Вот код и примеры данных:
# generate synthetic data
set.seed(100)
size = 750
x = matrix(runif(14*size),ncol=14)
y = 10 * sin(pi*X[,1]*X[,2]) + 20*(X[,3]-0.5)**2 + 10*X[,4] + 5*X[,5] + runif(1,0,1)
nbootstrap = 200
nsteps = 20
alpha = 0.2
dimx <- dim(x)
n <- dimx[1]
p <- dimx[2]
halfsize <- as.integer(n/2)
freq <- matrix(0,1,p)
for (i in seq(nbootstrap)) {
# Randomly reweight each variable
xs <- t(t(x)*runif(p,alpha,1))
# Ramdomly split the sample in two sets
perm <- sample(dimx[1])
i1 <- perm[1:halfsize]
i2 <- perm[(halfsize+1):n]
# run the randomized lasso on each sample and check which variables are selected
cv_lasso <- lars::cv.lars(xs[i1,],y[i1],plot.it=FALSE, mode = 'step')

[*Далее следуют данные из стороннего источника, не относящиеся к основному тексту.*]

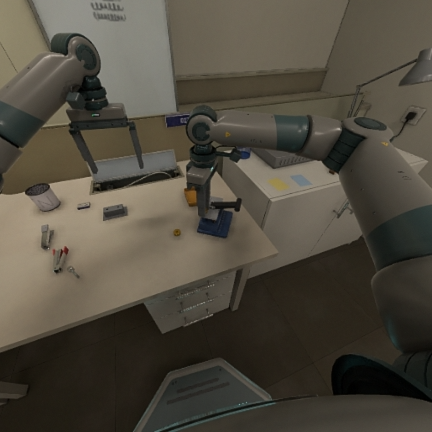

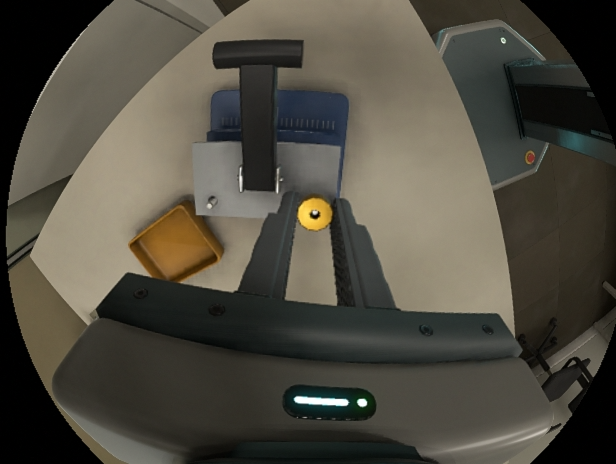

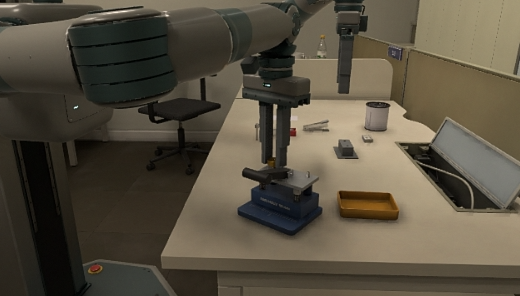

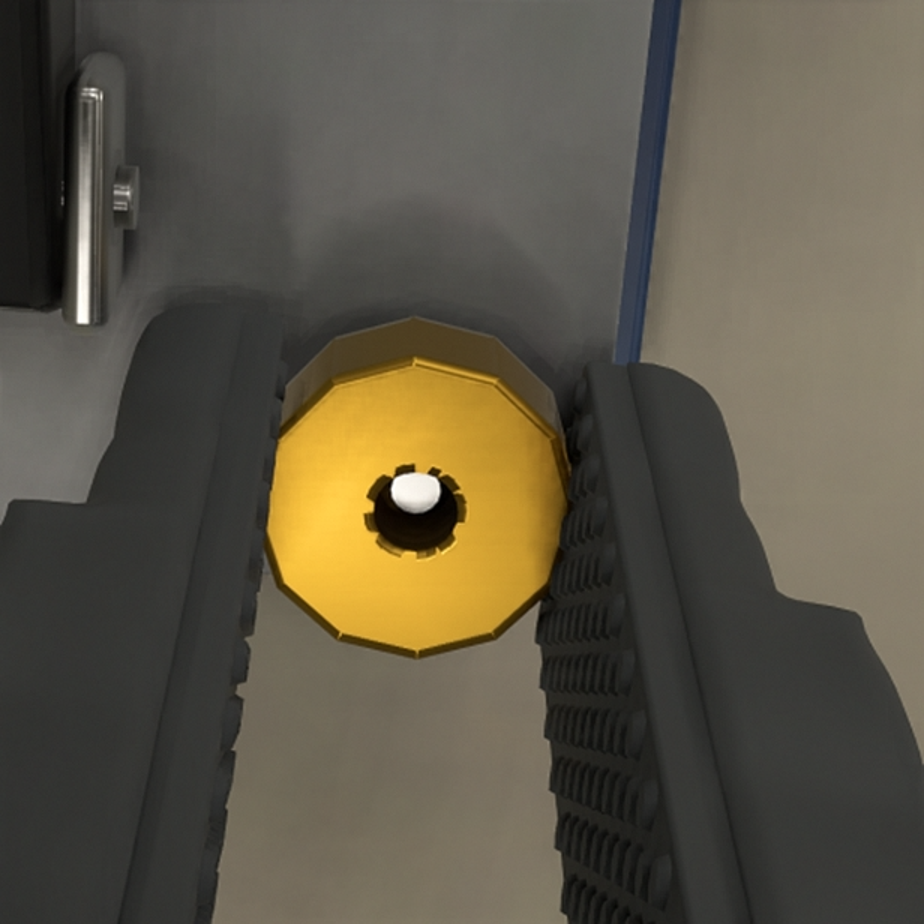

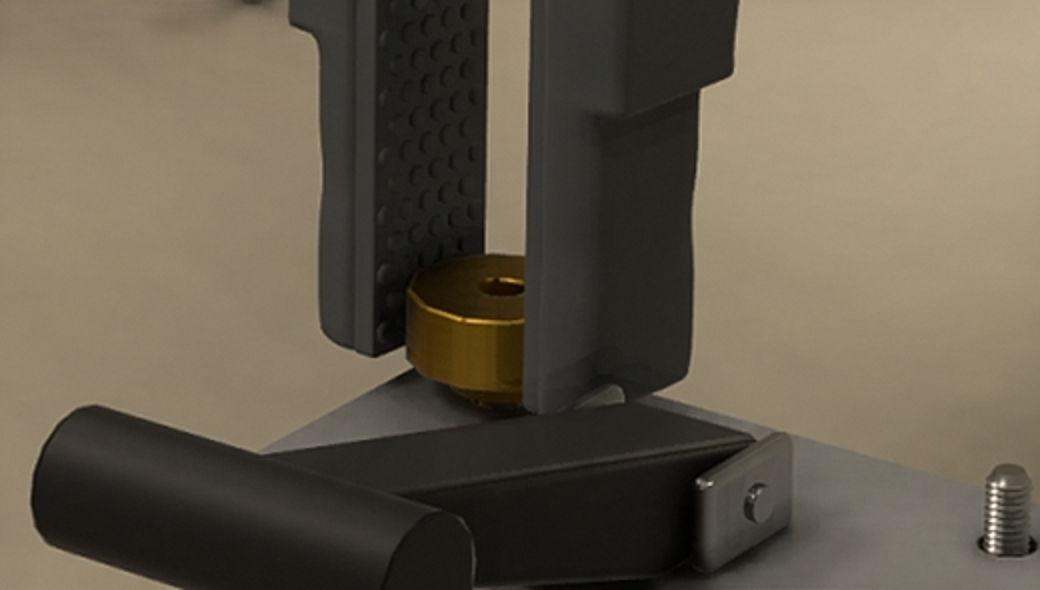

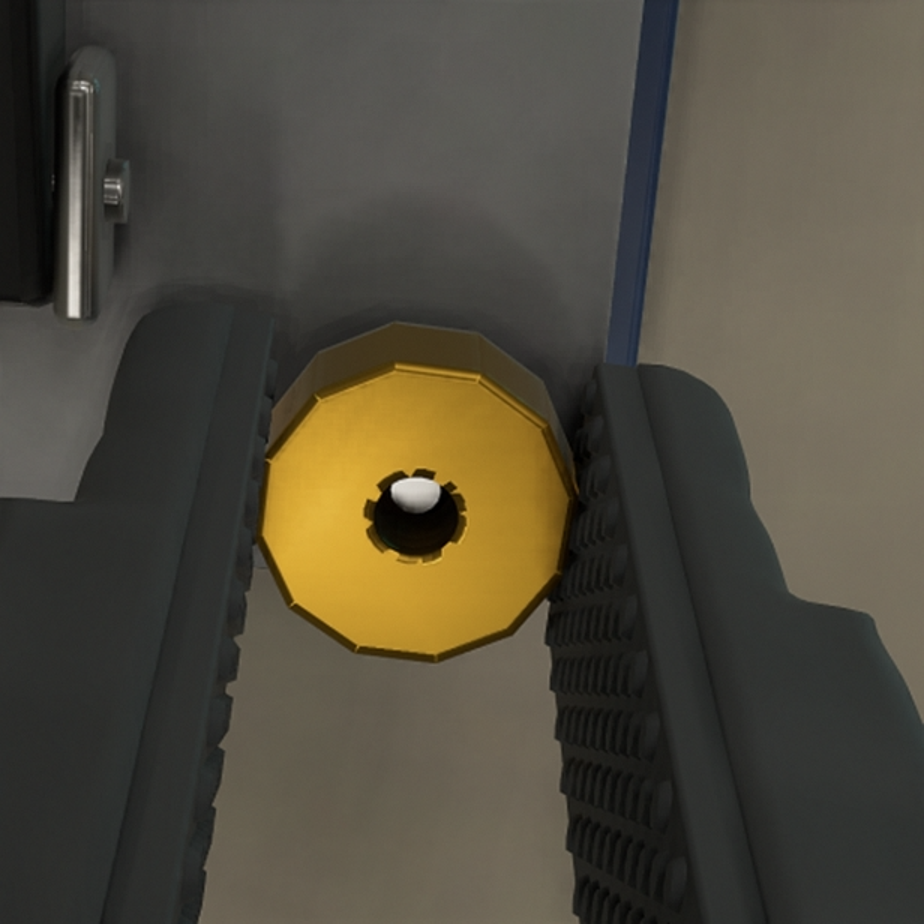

idx <- which.max(cv_lasso$cv - cv_lasso$cv.error <= min(cv_lasso$cv))
coef.lasso <- coef(lars::lars(xs[i1,],y[i1]))[idx,]
freq <- freq + abs(sign(coef.lasso))
cv_lasso <- lars::cv.lars(xs[i2,],y[i2],plot.it=FALSE, mode = 'step')
idx <- which.max(cv_lasso$cv - cv_lasso$cv.error <= min(cv_lasso$cv))
coef.lasso <- coef(lars::lars(xs[i1,],y[i1]))[idx,]
freq <- freq + abs(sign(coef.lasso))
print(freq)
}
# normalize frequence in [0,1]
freq <- freq/(2*nbootstrap)
Результаты должны быть сопоставимы с аналогичными результатами, показанными в этой таблице (стабильность) стабильность в python. Однако этот подход и исходный код R, показанный в первой ссылке на гиперссылку, не нашли коррелированные функции с X11 по X14. Не уверен, какая часть не работает должным образом в моем коде R.